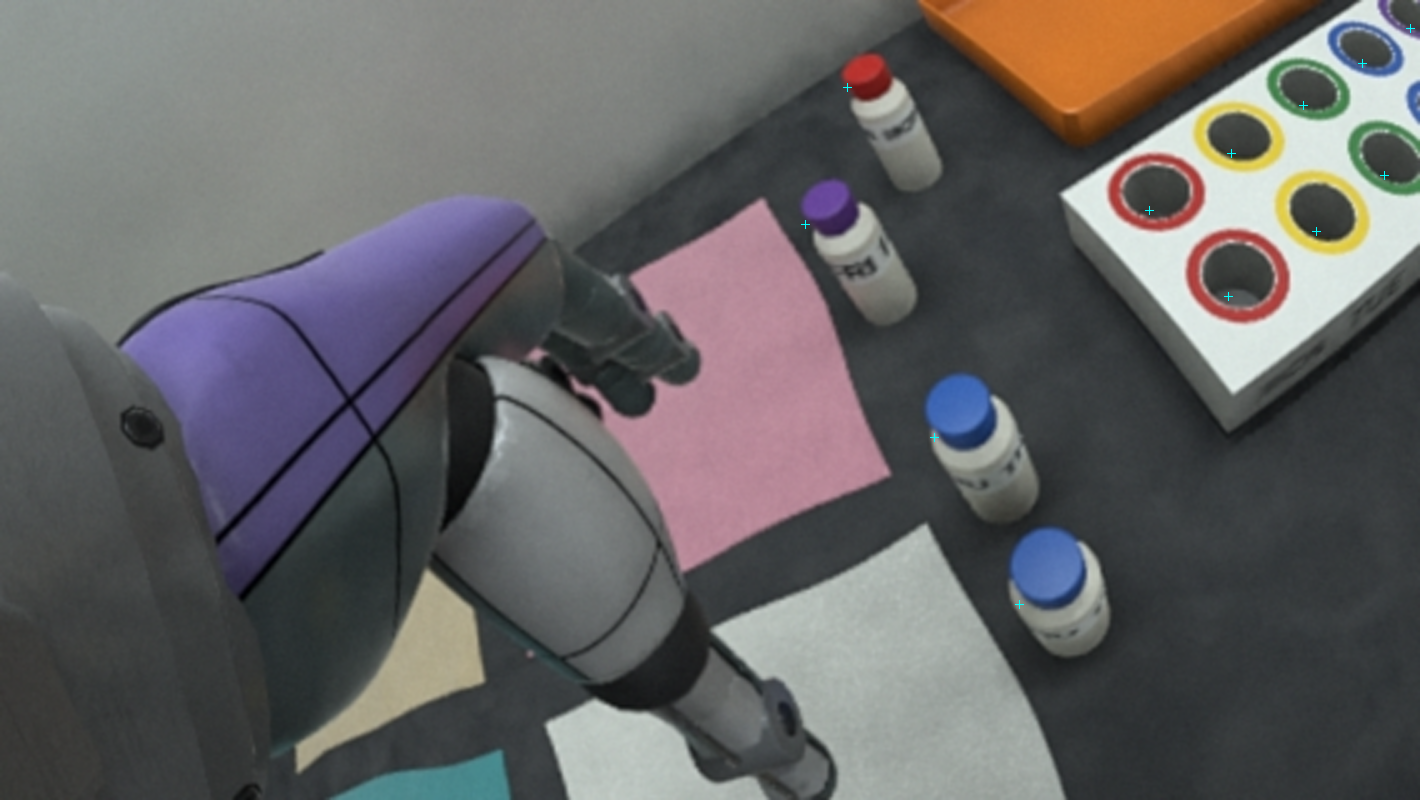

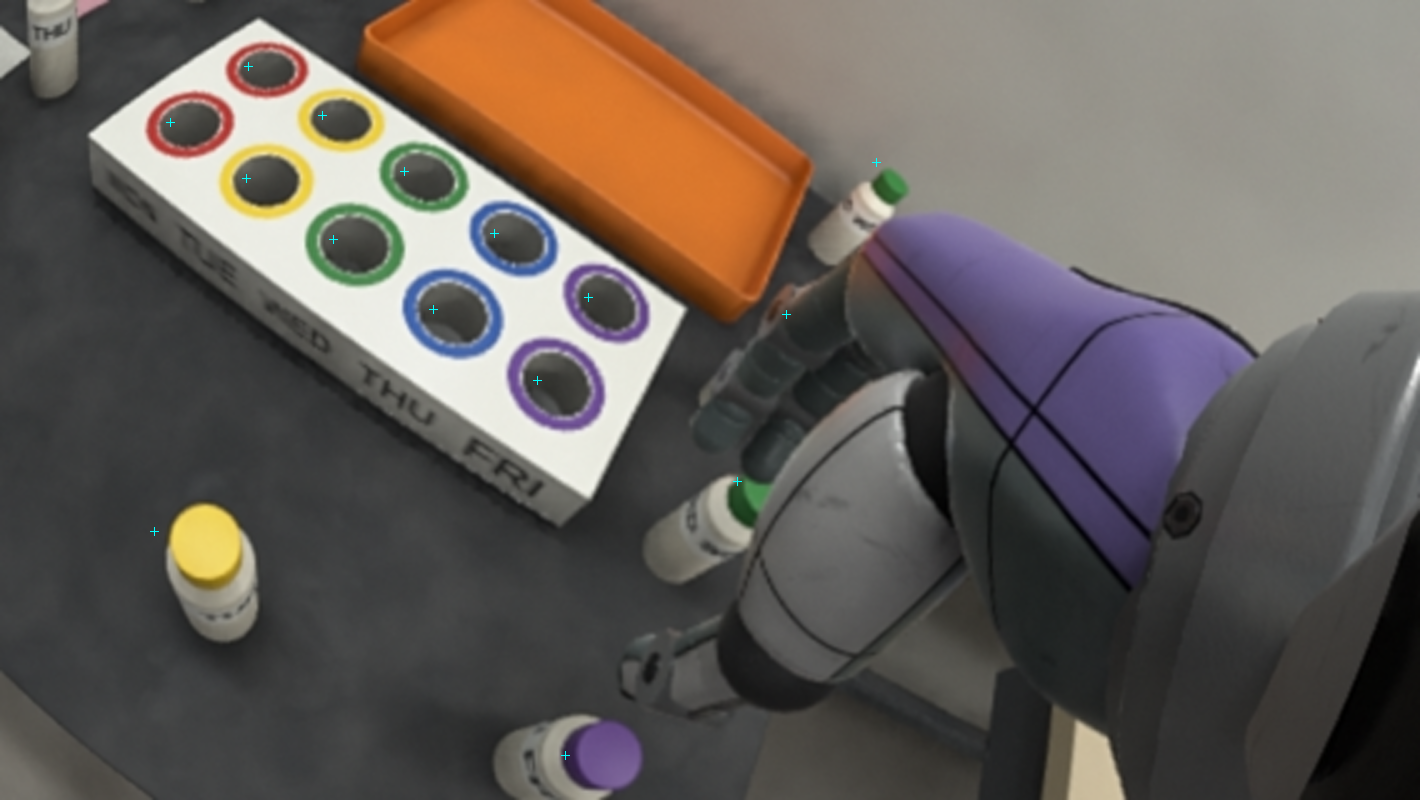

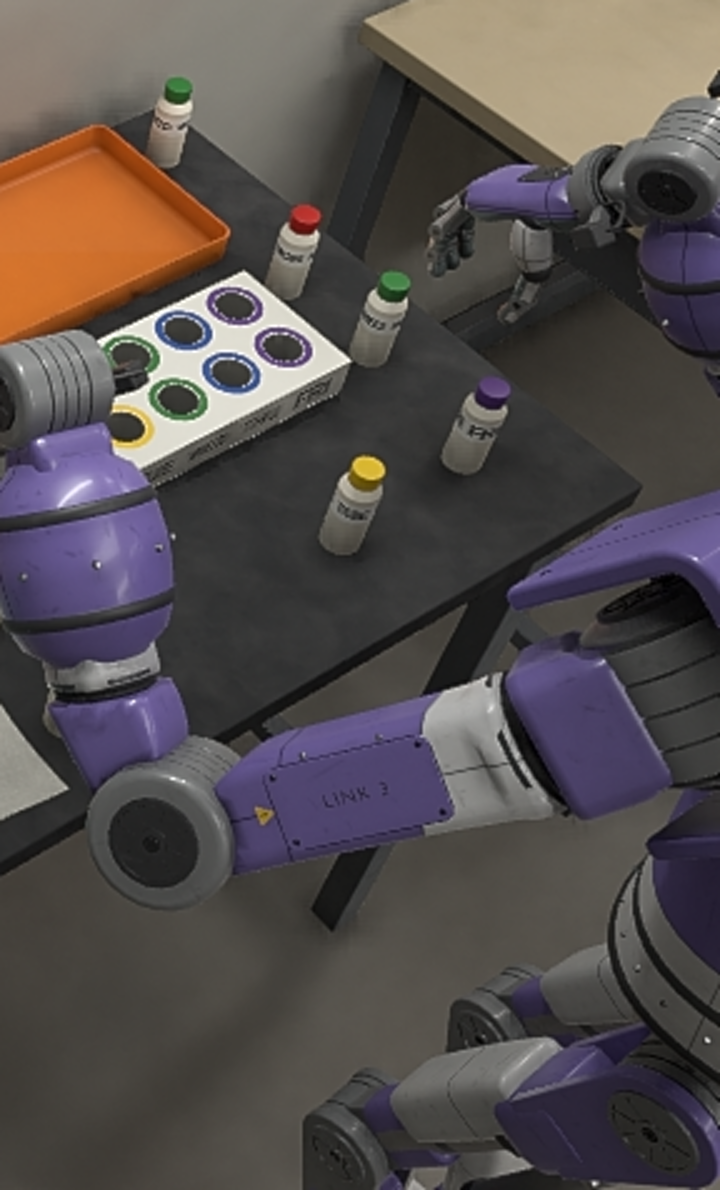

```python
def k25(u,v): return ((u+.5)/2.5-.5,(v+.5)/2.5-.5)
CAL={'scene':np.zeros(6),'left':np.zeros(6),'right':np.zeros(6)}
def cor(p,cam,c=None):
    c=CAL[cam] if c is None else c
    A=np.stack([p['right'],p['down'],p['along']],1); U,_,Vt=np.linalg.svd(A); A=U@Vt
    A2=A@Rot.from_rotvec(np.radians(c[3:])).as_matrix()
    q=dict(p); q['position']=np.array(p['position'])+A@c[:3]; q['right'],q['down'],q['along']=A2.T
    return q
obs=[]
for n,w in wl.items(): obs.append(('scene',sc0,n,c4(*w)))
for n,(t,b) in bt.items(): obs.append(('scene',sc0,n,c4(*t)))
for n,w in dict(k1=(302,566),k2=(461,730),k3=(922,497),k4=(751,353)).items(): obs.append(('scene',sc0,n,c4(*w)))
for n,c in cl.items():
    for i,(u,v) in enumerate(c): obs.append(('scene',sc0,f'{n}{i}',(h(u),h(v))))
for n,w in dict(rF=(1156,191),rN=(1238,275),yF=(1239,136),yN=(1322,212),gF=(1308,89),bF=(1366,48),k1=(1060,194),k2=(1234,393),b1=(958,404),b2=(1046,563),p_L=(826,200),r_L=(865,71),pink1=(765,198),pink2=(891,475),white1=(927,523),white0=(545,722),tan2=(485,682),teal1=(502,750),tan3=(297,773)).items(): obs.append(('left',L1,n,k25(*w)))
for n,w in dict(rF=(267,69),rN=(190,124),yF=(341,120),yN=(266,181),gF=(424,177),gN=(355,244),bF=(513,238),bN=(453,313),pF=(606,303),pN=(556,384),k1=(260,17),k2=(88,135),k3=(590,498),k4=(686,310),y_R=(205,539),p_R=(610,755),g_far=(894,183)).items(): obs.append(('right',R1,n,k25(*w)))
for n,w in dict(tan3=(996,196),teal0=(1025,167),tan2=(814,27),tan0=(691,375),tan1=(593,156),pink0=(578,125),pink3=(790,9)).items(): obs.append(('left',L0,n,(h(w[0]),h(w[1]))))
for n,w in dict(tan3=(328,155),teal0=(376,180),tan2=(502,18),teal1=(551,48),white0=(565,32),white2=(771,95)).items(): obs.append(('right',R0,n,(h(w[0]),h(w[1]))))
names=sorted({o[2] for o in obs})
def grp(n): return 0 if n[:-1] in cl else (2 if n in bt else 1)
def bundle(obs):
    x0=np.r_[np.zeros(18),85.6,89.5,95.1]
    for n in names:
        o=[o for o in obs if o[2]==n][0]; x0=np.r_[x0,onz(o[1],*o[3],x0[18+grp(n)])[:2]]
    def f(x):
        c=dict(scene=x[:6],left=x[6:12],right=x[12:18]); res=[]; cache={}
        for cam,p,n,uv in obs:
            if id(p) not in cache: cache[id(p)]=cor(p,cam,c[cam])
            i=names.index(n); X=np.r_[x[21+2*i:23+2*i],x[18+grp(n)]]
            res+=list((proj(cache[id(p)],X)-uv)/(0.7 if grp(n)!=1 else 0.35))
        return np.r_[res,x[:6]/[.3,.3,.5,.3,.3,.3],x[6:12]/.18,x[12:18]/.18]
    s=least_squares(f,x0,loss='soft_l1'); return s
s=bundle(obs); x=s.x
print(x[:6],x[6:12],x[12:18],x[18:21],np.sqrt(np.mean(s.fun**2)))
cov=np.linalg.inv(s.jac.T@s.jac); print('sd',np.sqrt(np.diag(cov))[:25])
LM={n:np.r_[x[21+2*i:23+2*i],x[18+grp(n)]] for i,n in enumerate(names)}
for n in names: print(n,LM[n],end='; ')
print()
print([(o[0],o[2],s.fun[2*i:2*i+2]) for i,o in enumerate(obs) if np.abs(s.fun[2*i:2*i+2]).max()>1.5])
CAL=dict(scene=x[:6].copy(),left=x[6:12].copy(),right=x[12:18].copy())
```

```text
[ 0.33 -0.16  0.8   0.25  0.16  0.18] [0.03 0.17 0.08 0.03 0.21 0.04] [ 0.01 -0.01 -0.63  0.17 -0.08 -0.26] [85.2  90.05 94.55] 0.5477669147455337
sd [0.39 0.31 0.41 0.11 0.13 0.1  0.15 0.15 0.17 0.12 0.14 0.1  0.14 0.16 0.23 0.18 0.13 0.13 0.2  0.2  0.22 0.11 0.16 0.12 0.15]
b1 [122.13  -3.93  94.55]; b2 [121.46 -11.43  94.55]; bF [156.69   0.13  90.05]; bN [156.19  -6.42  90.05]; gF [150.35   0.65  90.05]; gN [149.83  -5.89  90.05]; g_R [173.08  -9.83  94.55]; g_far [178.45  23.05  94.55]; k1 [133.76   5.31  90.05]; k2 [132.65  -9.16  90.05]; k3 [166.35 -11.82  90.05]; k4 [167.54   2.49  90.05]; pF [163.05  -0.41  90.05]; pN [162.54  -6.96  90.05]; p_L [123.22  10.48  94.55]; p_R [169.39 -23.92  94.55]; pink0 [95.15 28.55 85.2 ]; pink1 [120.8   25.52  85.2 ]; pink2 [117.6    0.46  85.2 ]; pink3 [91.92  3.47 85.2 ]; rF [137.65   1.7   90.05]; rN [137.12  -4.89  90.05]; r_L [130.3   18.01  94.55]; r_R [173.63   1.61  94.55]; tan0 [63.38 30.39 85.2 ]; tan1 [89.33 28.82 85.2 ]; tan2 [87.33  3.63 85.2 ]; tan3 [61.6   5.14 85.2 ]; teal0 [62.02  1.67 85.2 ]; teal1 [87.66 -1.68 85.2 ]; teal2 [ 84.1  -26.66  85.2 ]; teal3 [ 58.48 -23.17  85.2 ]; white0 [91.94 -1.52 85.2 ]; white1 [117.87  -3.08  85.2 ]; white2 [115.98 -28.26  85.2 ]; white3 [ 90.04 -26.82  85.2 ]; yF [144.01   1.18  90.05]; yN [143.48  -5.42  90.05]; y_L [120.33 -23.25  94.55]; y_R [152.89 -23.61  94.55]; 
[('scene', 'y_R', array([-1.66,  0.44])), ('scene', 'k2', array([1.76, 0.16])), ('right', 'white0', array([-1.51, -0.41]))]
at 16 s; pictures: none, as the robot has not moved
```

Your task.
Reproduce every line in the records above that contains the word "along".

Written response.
    A=np.stack([p['right'],p['down'],p['along']],1); U,_,Vt=np.linalg.svd(A); A=U@Vt
    q=dict(p); q['position']=np.array(p['position'])+A@c[:3]; q['right'],q['down'],q['along']=A2.T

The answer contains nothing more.